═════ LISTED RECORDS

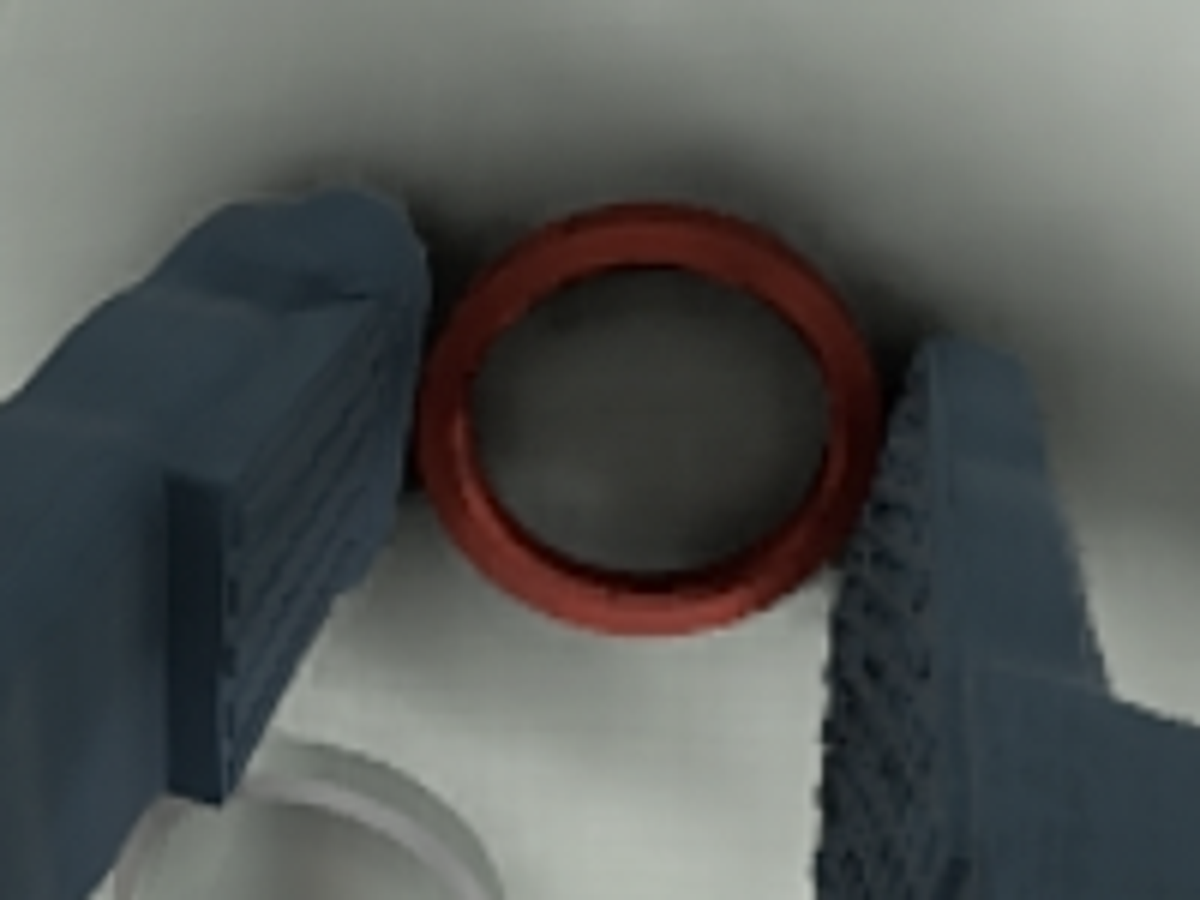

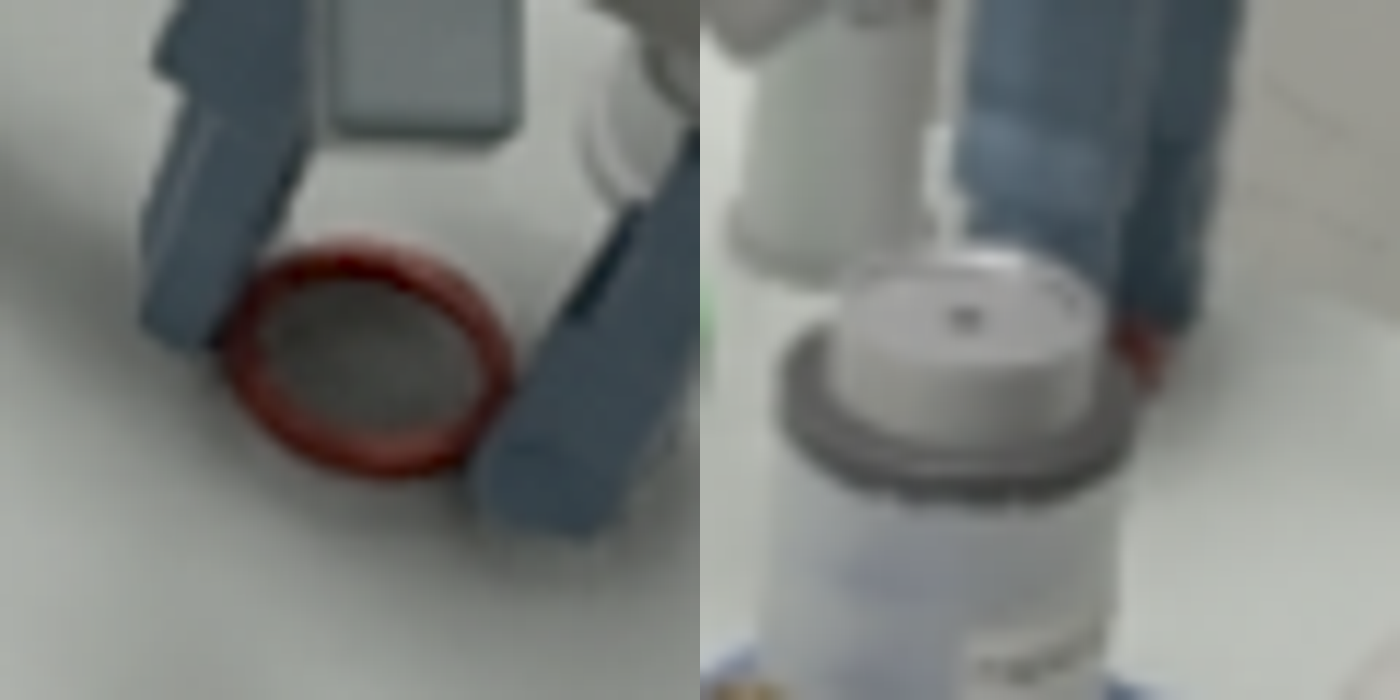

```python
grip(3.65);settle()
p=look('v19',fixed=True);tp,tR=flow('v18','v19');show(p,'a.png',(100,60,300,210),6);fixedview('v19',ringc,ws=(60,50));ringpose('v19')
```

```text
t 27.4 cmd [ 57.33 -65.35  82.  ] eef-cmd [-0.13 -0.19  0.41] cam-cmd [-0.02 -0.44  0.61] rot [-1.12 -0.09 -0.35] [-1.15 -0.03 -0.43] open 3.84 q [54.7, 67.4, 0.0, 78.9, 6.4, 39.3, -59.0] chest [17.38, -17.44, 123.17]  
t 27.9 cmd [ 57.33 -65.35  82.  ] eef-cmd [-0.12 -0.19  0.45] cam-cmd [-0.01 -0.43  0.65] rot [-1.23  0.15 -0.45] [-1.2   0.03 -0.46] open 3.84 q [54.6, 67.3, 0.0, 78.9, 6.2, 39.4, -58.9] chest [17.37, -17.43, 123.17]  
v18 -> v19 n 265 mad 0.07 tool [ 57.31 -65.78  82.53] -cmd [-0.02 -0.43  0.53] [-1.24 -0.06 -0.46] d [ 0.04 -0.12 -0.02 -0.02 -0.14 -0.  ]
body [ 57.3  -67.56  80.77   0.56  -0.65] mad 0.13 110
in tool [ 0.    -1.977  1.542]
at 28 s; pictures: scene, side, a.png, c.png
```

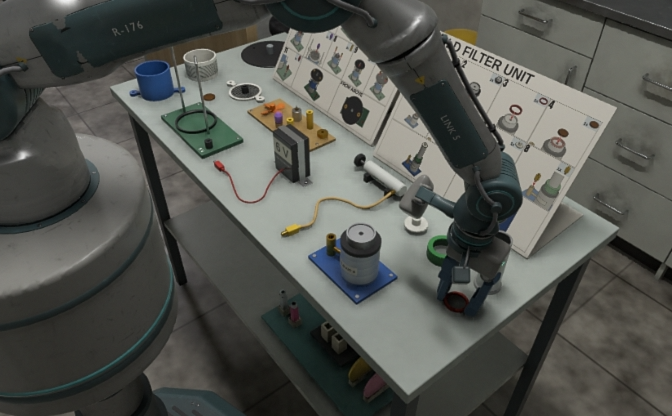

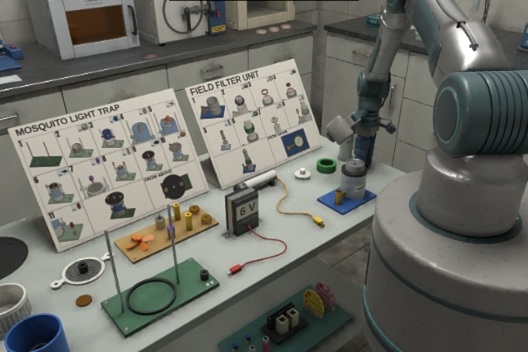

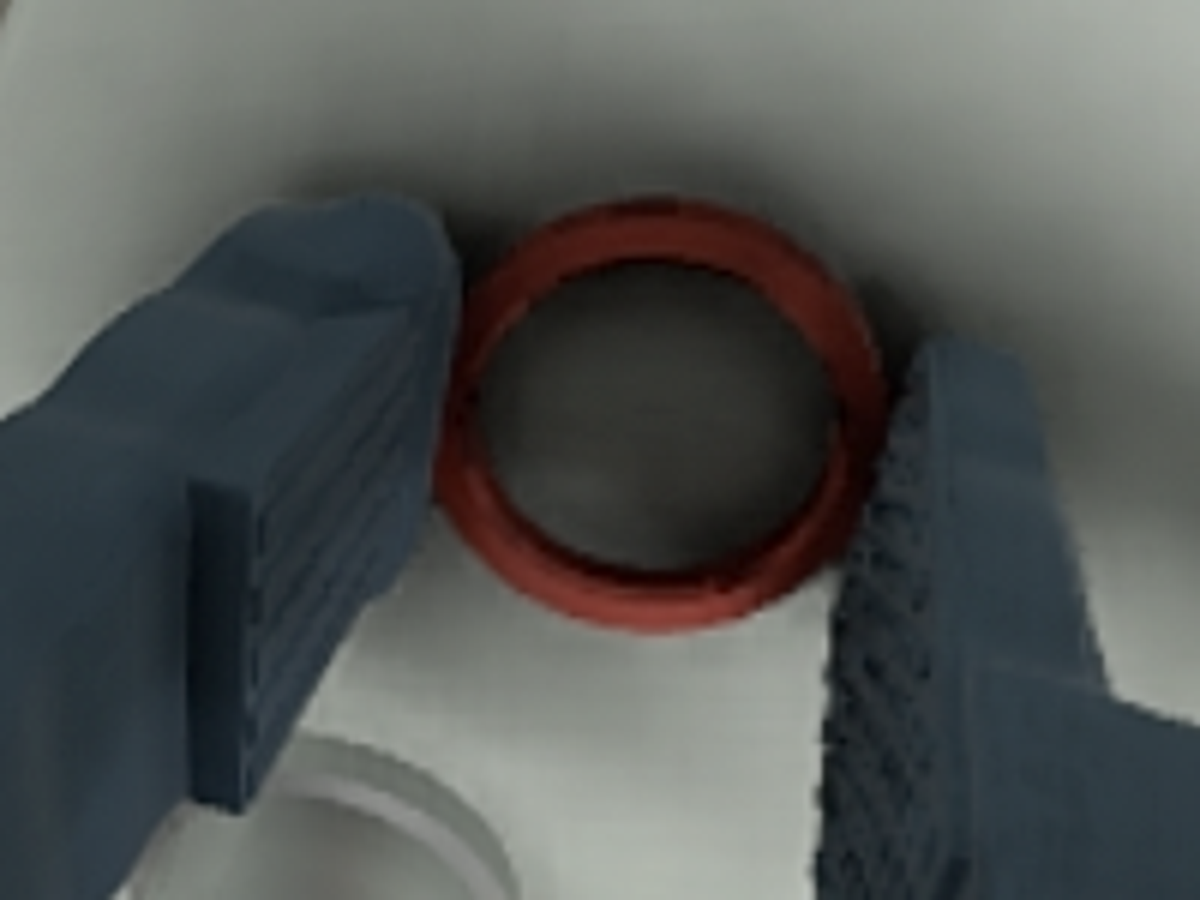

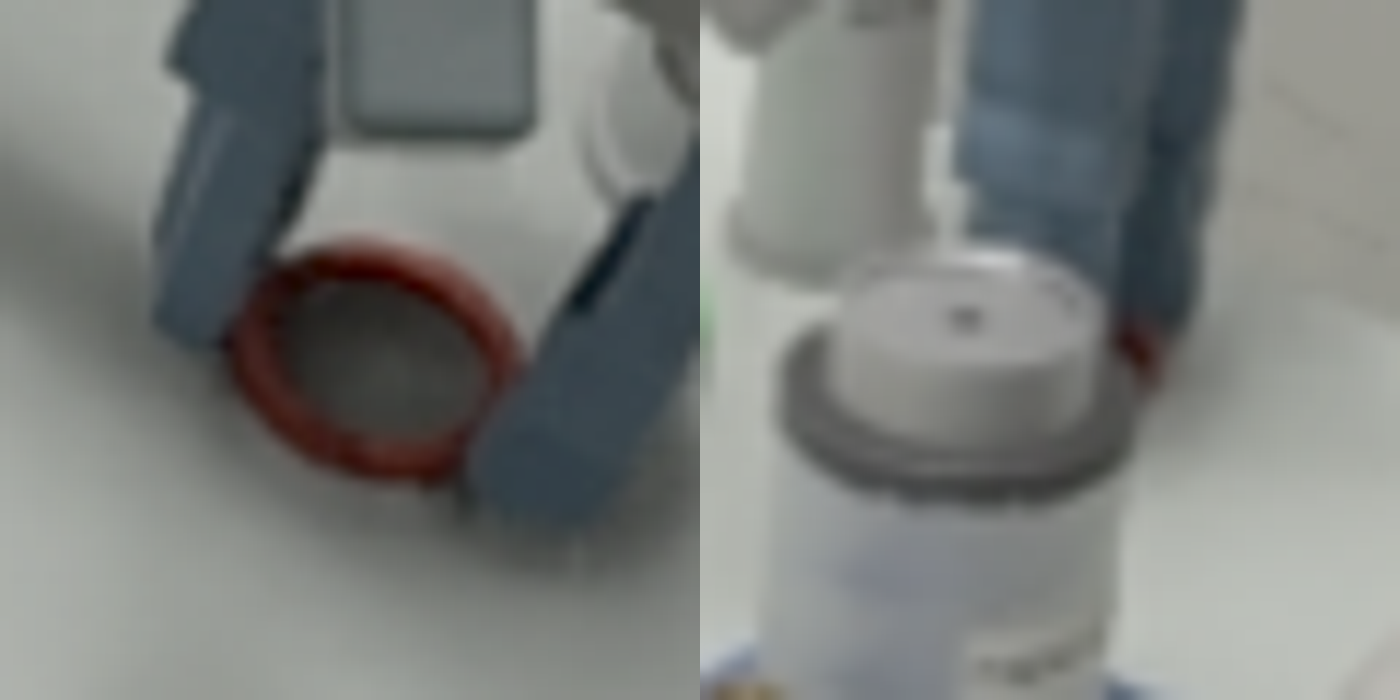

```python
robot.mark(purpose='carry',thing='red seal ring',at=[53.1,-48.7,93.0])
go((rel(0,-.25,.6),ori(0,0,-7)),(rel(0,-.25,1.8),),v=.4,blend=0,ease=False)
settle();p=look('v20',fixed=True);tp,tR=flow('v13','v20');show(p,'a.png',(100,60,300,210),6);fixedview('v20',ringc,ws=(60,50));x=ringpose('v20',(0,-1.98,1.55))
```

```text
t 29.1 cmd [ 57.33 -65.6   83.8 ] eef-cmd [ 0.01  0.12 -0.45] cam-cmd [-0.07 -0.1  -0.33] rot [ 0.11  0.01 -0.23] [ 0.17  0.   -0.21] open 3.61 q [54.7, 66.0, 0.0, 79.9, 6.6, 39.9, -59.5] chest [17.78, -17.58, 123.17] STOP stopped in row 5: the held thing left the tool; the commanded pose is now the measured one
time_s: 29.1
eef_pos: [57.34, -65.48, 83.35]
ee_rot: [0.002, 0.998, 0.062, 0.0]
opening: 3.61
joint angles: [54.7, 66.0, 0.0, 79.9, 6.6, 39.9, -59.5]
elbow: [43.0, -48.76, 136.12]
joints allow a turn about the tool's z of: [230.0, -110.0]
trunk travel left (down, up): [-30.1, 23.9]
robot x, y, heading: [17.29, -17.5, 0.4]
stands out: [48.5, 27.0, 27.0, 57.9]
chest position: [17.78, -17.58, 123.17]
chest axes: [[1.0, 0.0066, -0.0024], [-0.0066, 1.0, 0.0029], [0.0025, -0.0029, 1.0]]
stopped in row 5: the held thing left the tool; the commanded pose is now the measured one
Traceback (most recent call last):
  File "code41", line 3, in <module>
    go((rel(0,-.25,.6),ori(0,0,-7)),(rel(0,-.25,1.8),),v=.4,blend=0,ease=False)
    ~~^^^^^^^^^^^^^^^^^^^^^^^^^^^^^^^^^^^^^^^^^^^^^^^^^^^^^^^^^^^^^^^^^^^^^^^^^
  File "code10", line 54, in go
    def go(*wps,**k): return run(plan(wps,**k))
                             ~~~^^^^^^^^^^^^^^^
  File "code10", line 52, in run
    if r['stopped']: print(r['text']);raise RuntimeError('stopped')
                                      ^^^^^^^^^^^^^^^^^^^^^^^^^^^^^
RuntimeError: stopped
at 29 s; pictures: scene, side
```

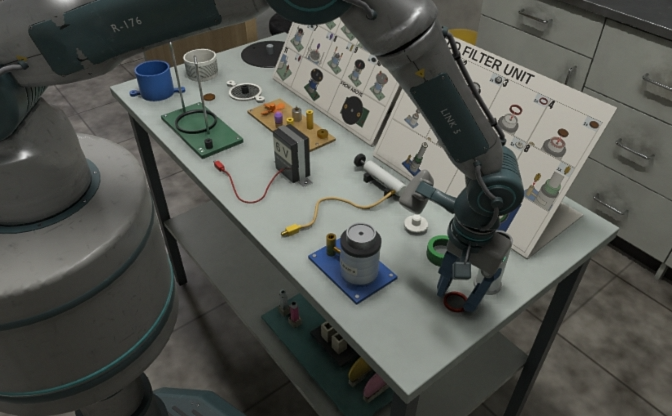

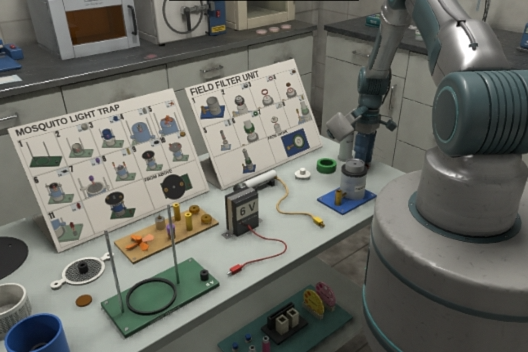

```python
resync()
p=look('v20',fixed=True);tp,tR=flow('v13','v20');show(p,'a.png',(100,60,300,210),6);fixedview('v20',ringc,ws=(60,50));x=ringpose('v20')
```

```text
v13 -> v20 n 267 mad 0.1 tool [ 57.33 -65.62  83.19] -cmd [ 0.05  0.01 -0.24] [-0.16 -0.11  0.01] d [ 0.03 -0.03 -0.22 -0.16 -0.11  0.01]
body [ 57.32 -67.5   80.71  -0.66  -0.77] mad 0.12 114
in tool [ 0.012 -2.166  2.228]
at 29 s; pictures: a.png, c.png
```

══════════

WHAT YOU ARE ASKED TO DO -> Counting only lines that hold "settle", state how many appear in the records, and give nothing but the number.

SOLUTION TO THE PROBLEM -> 2